Blood tests could identify people with AFib at risk for 'breakthrough' stroke

By Laura Williamson, American Heart Association News

Carol Yepes/Moment via Getty Imagess
(Carol Yepes/Moment via Getty Images)

Looking at specific substances in the blood of people with atrial fibrillation, a type of irregular heartbeat, could help identify who's at risk for a stroke despite taking blood-thinning medication to prevent one, new research suggests.

The researchers found biomarkers in the blood that reflect heart strain, inflammation and clotting raised stroke risk in people with AFib who are on blood thinners.

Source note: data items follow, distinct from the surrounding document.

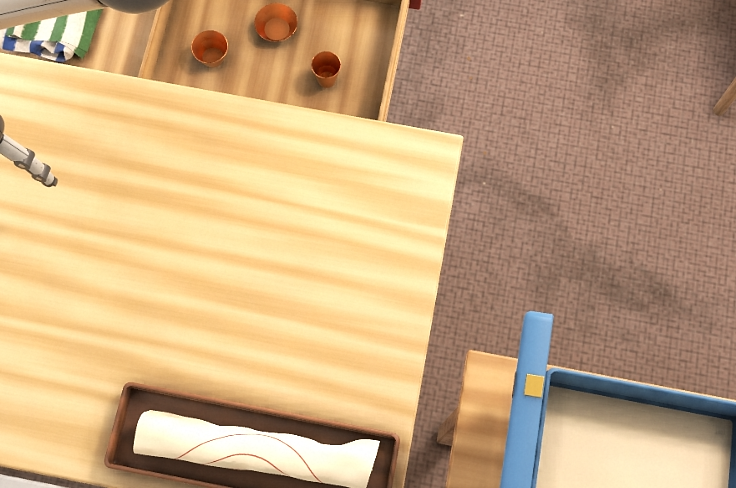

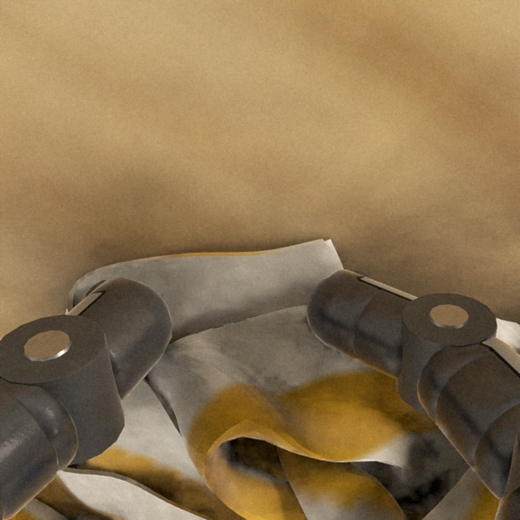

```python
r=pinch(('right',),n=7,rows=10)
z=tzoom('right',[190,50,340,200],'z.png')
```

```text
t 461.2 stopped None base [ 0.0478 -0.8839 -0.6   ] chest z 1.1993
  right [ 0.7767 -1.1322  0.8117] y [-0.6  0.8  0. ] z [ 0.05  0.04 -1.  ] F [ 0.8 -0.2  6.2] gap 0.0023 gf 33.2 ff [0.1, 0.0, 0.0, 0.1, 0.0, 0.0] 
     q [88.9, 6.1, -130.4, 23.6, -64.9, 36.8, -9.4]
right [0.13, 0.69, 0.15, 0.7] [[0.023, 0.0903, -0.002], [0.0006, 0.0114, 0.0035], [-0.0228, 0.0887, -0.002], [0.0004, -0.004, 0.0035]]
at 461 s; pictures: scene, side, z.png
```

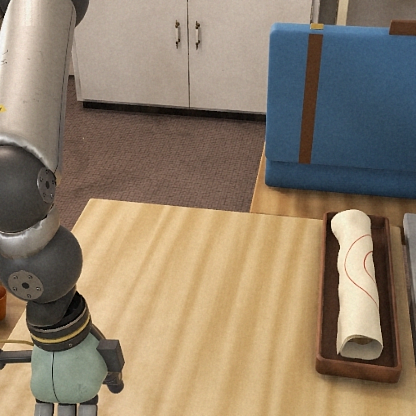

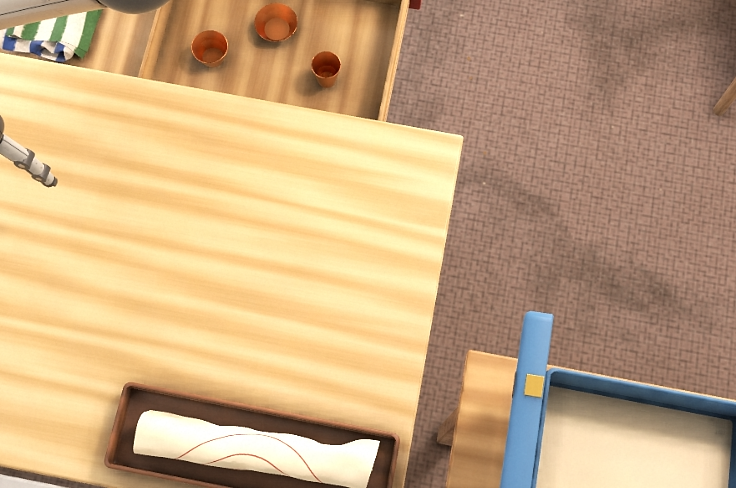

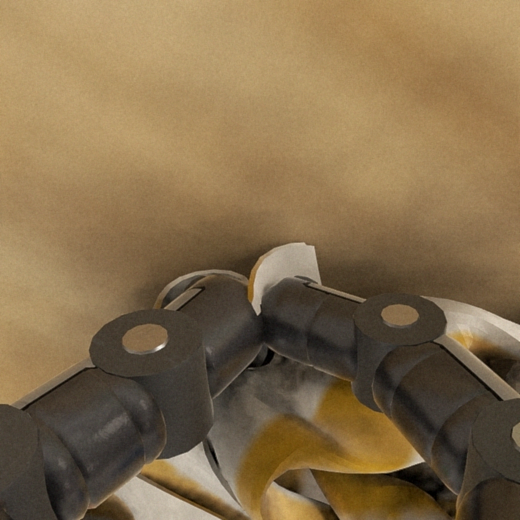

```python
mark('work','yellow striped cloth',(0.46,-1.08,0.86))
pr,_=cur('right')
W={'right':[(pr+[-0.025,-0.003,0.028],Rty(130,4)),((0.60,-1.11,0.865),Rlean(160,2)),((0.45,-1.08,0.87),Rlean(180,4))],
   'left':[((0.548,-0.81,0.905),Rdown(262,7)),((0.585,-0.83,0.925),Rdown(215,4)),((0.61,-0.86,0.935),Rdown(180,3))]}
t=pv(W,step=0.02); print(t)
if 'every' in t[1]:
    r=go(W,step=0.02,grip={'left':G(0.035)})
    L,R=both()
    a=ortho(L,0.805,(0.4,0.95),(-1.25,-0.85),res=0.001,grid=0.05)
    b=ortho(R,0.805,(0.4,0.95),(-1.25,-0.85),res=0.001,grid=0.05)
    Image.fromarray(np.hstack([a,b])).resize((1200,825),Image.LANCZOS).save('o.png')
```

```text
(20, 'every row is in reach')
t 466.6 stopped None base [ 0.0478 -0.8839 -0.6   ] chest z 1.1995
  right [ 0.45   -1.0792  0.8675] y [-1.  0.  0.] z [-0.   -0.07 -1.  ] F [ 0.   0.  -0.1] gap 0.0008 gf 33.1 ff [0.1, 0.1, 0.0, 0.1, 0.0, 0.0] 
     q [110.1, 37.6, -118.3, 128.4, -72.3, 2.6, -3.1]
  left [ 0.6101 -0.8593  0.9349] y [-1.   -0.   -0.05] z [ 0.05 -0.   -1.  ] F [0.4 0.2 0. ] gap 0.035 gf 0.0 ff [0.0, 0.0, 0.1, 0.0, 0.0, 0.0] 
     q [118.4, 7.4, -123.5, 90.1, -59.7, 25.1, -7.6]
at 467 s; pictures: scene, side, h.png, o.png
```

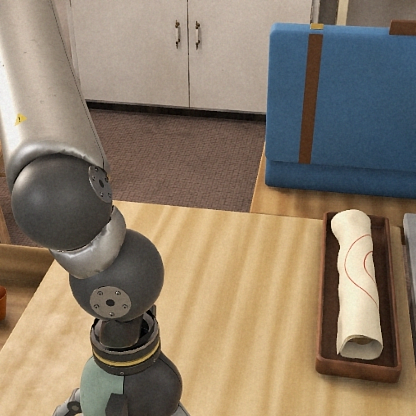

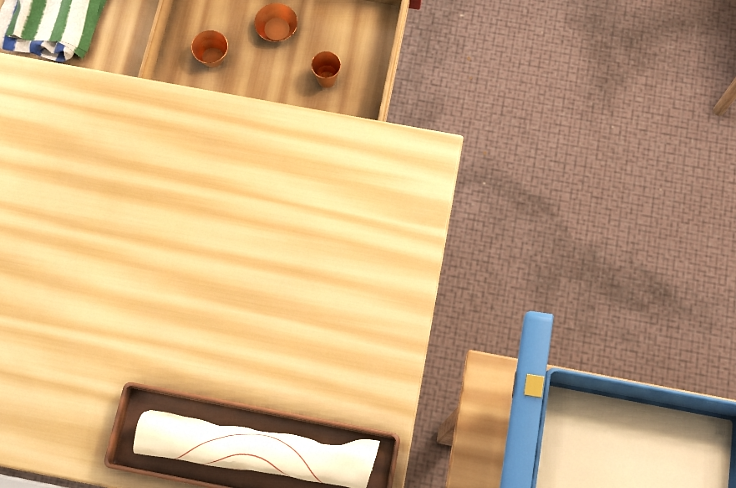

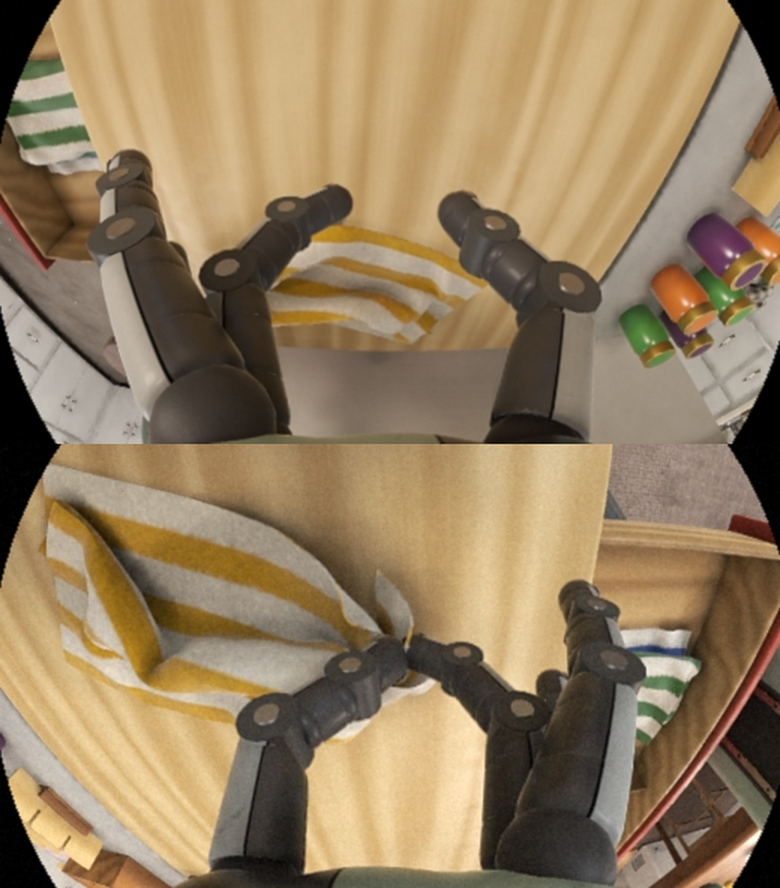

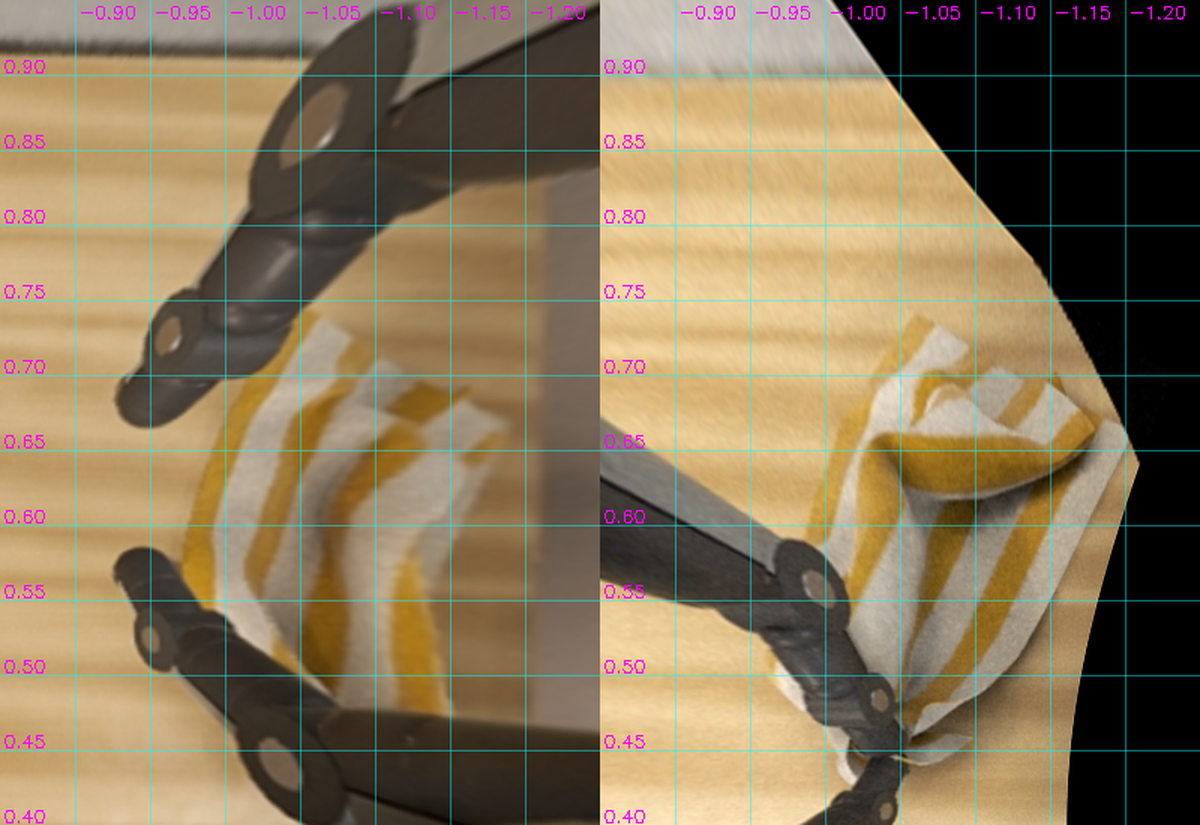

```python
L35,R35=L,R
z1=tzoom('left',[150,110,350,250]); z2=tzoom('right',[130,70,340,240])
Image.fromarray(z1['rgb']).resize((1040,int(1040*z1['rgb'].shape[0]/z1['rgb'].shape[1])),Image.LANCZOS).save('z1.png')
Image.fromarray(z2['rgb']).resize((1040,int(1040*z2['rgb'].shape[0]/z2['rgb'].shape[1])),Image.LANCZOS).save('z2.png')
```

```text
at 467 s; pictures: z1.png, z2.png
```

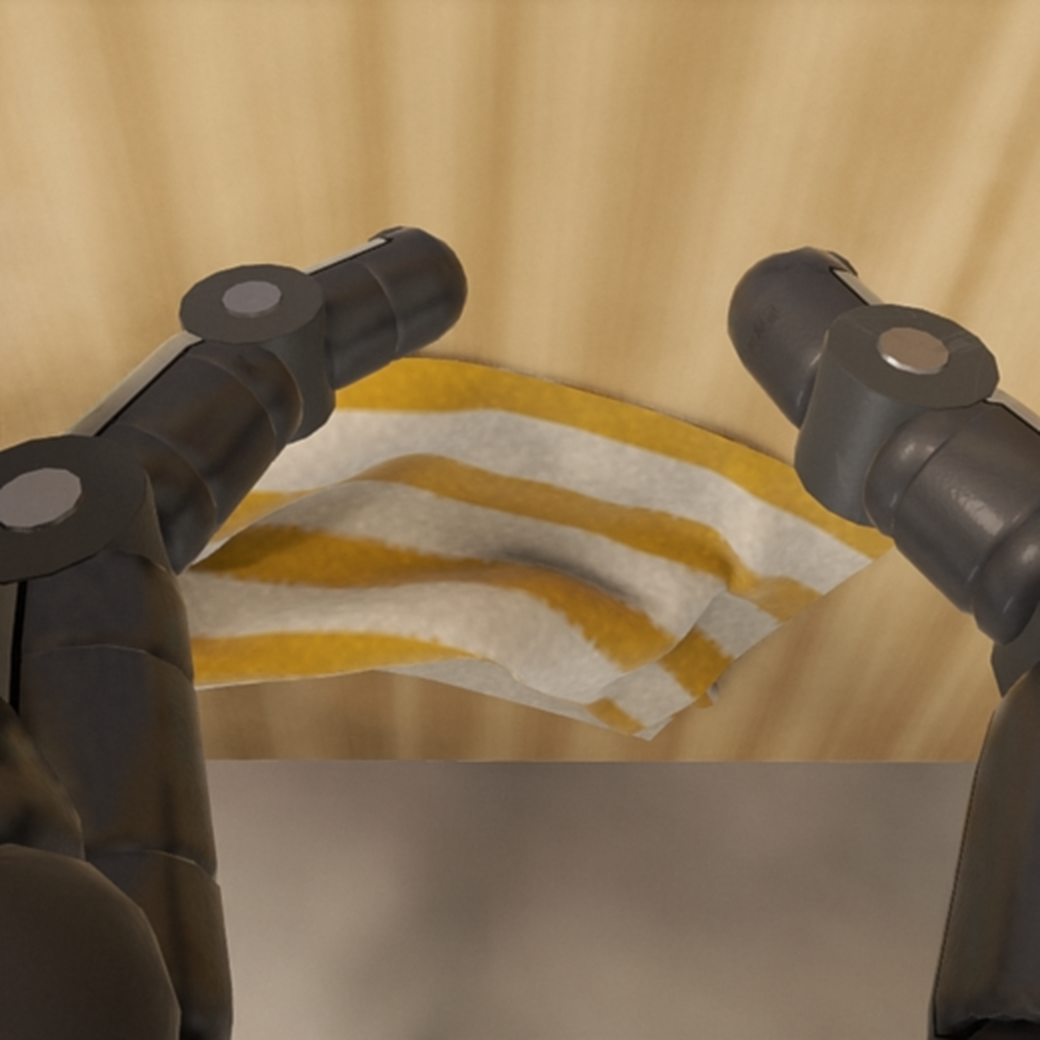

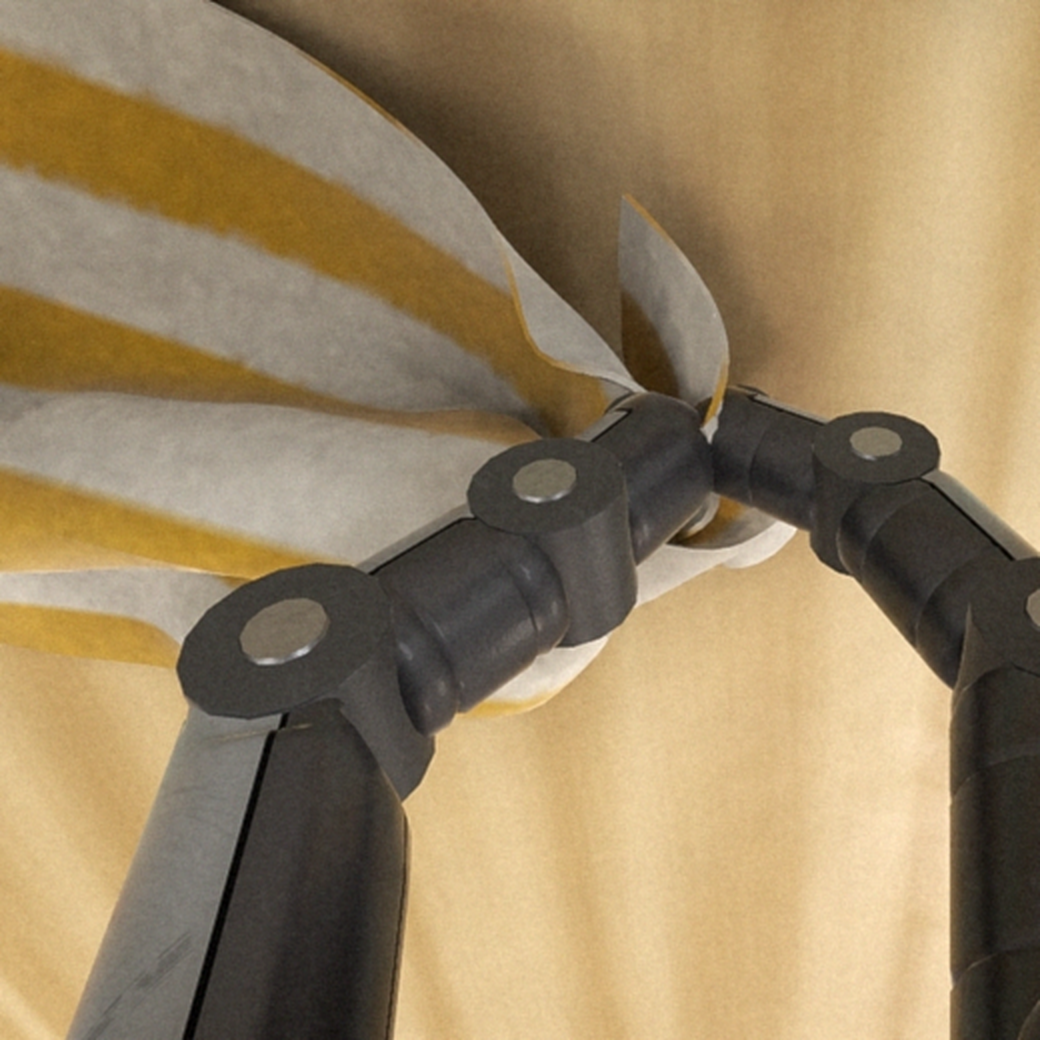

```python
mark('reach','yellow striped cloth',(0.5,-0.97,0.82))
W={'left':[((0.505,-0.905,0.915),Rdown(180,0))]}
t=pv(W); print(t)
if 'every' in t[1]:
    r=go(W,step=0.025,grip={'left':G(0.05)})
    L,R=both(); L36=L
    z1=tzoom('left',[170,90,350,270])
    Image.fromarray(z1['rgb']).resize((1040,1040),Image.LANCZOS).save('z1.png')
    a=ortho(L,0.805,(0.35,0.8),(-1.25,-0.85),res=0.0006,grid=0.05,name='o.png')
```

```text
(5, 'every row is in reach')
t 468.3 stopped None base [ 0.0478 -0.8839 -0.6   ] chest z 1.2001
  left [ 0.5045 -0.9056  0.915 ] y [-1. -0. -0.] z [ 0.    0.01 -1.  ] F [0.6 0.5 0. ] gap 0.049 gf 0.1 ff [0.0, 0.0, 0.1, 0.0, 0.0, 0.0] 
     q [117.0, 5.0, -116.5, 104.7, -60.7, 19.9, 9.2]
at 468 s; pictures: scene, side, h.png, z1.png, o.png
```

The findings were presented Thursday at the American Heart Association's Epidemiology, Prevention, Lifestyle and Cardiometabolic Health conference in Chicago.

AFib is a common type of arrhythmia in which the heart's two upper chambers quiver instead of fully contracting, interfering with their ability to pump blood to the heart's lower chambers. Blood left behind may pool and clot, raising the risk for a stroke. To prevent clots, people with AFib are often prescribed blood thinners, including anticoagulant and antiplatelet medications.

But the treatment doesn't always work. Some people on blood thinners have what are called breakthrough strokes, said Dr. Samuel Short, the study's lead researcher and an internal medicine resident at the University of North Carolina in Chapel Hill.

"We wanted to find out if, among people already taking blood thinners, blood tests could be used to predict who might have a stroke," Short said. If so, it could help researchers pinpoint which people with AFib might benefit from additional treatment.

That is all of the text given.